System processor 702 represents one or more general-purpose processing devices such as a microsystem processor, central processing unit, or the like. More particularly, the system processor may be a complex instruction set computing (CISC) microsystem processor, reduced instruction set computing (RISC) microsystem processor, very long instruction word (VLIW) microsystem processor, a system processor implementing other instruction sets, or system processors implementing a combination of instruction sets. System processor 702 may also be one or more special-purpose processing devices such as an application specific integrated circuit (ASIC), a field programmable gate array (FPGA), a digital signal system processor (DSP), network system processor, or the like.

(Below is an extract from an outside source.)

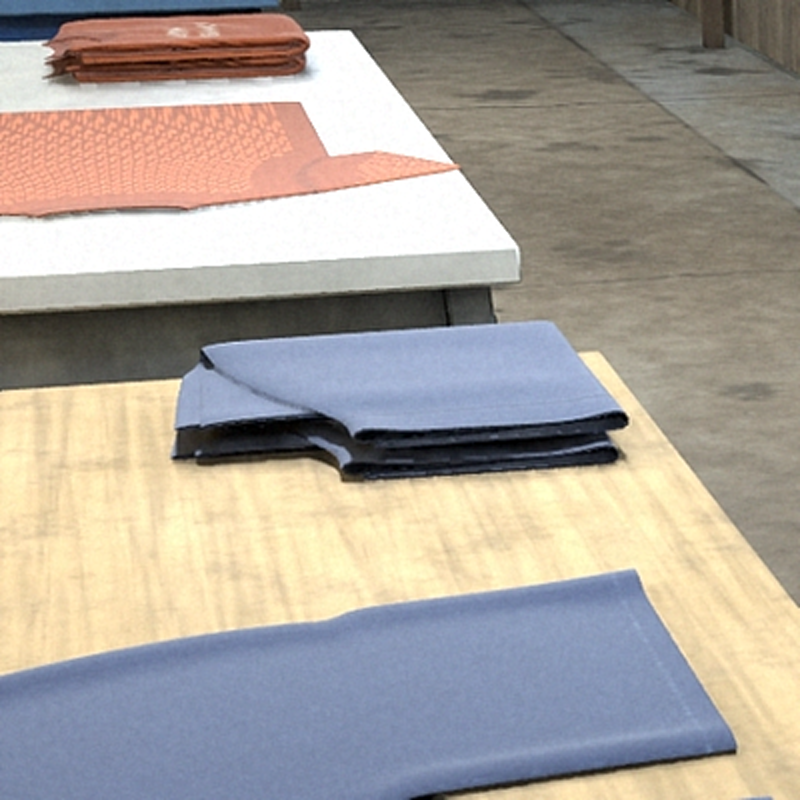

System processor 702 is configured to execute the processing logic 726 for performing the operations described herein.
The computer system 700 may further include a system network interface device 708 for communicating with other devices or machines. The computer system 700 may also include a video display unit 710 (e.g., a liquid crystal display (LCD), a light emitting diode display (LED), or a cathode ray tube (CRT)), an alphanumeric input device 712 (e.g., a keyboard), a cursor control device 714 (e.g., a mouse), and a signal generation device 716 (e.g., a speaker).

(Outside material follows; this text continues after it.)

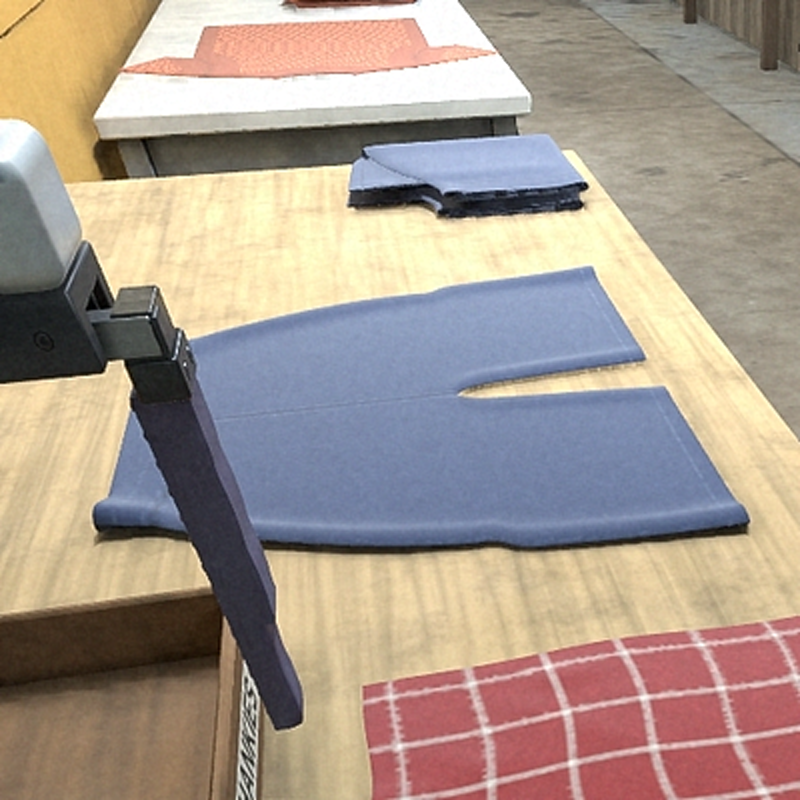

The secondary memory 718 may include a machine-accessible storage medium 732 (or more specifically a computer-readable storage medium) on which is stored one or more sets of instructions (e.g., software 722) embodying any one or more of the methodologies or functions described herein. The software 722 may also reside, completely or at least partially, within the main memory 704 and/or within the system processor 702 during execution thereof by the computer system 700, the main memory 704 and the system processor 702 also constituting machine-readable storage media. The software 722 may further be transmitted or received over a network 720 via the system network interface device 708. In an embodiment, the network interface device 708 may operate using RF coupling, optical coupling, acoustic coupling, or inductive coupling.
While the machine-accessible storage medium 732 is shown in an exemplary embodiment to be a single medium, the term “machine-readable storage medium” should be taken to include a single medium or multiple media (e.g., a centralized or distributed database, and/or associated caches and servers) that store the one or more sets of instructions. The term “machine-readable storage medium” shall also be taken to include any medium that is capable of storing or encoding a set of instructions for execution by the machine and that cause the machine to perform any one or more of the methodologies. The term “machine-readable storage medium” shall accordingly be taken to include, but not be limited to, solid-state memories, and optical and magnetic media.
In the foregoing specification, specific exemplary embodiments have been described. It will be evident that various modifications may be made thereto without departing from the scope of the following claims. The specification and drawings are, accordingly, to be regarded in an illustrative sense rather than a restrictive sense.